A empresa também planeja entrar em um novo setor, ainda pouco explorado no comércio eletrônico: o varejo farmacêutico. O avanço da companhia nesse oceano azul é estratégico, já que o segmento se destaca pela alta recorrência, demanda estável e menor sensibilidade a preços.
Em setembro do ano passado, a empresa comprou a Target, uma farmácia localizada na zona sul de São Paulo, um passo obrigatório para a venda de remédios no e-commerce. A aquisição gerou protestos e polêmicas do setor farmacêutico.
Agora, planeja lançar um projeto piloto ainda em 2026. A ideia não é ter estoque próprio, mas sim permitir que outras farmácias atuem como parceiros de marketplace, assim como a empresa já faz com outros segmentos.
A regulamentação ainda é o principal empecilho para essa iniciativa. Segundo a Anvisa, apenas farmácias regulamentadas podem vender e entregar medicamentos. Isso impede que o Meli use os seus centros de fulfillment para fazer essa logística, e torna o uso de farmácias físicas indispensáveis mesmo com canais digitais.
Além disso, a entrega da prescrição também afeta as vendas nos canais digitais. Por enquanto, mesmo com as mudanças legislativas recentes, ainda não é possível criar um modelo totalmente digital e escalável no segmento de farmácias, diz o BTG. Ou seja, a entrada do Meli nesse segmento deve ser bastante gradual no curto prazo.
O objetivo não é ganhar mercado nem se tornar líder na categoria. Mas qualquer participação de mercado já pode gerar dados valiosos para a empresa criar novas estratégias no futuro.
"Na nossa visão, isso reforça a ambição de longo prazo do Mercado Livre de evoluir para uma ‘superplataforma’ de categorias essenciais de consumo, aumentando a frequência de compras e a fidelização dos clientes", afirma o banco.
Mesmo assim, as implicações para o médio e longo prazo são significativas: a empresa, com suas soluções de fintech e logística, pode pressionar as farmácias mais tradicionais, principalmente no segmento de remédios isentos de prescrição.

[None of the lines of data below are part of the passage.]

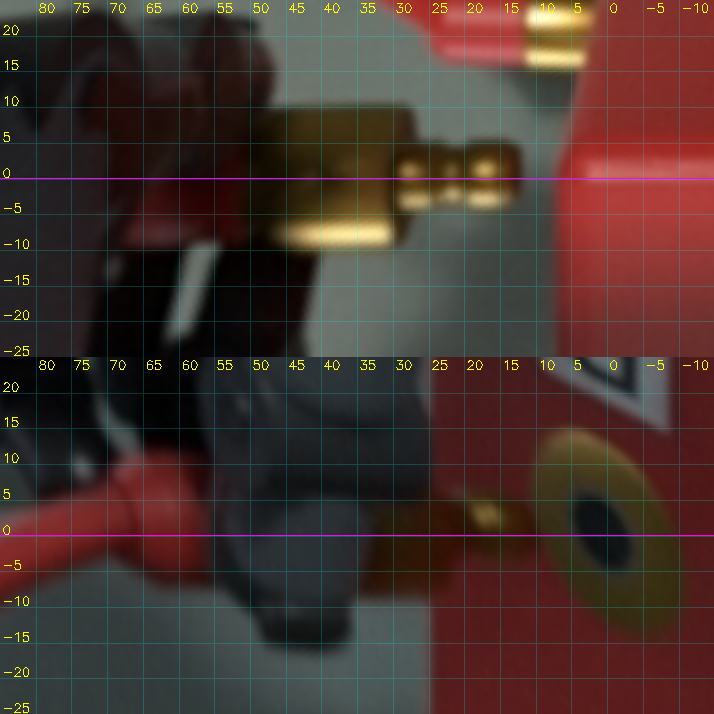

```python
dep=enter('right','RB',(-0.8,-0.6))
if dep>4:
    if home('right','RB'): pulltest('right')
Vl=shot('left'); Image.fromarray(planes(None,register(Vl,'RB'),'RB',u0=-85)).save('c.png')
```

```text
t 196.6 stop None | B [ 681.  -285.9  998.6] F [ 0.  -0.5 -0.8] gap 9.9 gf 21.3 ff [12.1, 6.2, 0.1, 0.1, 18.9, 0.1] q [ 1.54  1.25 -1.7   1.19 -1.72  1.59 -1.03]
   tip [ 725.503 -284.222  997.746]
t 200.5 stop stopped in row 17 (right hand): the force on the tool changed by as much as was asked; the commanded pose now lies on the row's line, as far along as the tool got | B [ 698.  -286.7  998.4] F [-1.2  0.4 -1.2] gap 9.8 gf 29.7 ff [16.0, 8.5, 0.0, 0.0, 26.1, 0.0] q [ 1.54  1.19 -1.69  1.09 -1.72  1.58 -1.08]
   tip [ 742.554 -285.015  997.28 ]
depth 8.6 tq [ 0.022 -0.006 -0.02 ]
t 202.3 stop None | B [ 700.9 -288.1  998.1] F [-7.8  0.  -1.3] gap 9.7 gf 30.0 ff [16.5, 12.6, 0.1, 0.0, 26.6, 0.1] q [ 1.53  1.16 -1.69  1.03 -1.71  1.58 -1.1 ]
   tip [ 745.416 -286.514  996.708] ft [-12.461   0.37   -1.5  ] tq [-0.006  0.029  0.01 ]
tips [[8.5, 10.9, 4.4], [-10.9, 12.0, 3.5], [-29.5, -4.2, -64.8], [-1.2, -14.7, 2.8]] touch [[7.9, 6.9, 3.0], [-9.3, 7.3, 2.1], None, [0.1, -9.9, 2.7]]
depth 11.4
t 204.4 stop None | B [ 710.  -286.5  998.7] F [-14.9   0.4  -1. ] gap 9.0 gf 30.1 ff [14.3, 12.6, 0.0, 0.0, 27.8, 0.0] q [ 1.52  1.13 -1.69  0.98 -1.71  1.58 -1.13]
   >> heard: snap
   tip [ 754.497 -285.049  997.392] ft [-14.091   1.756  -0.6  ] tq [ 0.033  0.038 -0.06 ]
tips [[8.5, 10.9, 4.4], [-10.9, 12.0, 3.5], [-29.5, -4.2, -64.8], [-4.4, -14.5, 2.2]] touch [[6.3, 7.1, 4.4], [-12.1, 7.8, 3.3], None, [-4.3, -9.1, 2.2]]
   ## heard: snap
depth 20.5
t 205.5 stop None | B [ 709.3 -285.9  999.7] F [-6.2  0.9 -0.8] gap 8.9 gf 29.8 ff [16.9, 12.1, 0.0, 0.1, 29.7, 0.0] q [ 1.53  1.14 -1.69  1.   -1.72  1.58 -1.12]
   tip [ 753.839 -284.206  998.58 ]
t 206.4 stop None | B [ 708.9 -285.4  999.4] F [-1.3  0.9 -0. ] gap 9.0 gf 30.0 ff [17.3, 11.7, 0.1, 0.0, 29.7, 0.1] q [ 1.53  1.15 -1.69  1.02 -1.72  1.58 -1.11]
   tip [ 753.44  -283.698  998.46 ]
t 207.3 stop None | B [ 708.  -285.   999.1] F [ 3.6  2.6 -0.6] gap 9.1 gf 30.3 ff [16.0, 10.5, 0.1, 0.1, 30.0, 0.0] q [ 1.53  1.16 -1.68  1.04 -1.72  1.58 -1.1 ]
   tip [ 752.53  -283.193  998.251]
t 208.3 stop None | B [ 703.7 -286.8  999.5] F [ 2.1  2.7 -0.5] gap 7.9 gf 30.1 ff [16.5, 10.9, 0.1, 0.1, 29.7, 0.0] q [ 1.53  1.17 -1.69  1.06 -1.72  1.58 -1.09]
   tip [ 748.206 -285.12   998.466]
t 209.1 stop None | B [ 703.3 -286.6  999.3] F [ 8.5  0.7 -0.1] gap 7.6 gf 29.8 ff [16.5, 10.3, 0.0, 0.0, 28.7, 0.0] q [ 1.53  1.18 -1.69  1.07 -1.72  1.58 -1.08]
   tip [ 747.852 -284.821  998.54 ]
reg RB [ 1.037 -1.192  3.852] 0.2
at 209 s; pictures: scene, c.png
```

Embora players como Raia Drogasil e Pague Menos permaneçam melhor posicionados no cenário atual, segundo o BTG, o risco está no longo prazo, com o relacionamento do cliente.
"O movimento do Mercado Livre tem menos a ver com ganhos imediatos de participação de mercado e mais com o posicionamento para um futuro em que a profundidade do ecossistema — e não apenas a presença física — definirá a vantagem competitiva.”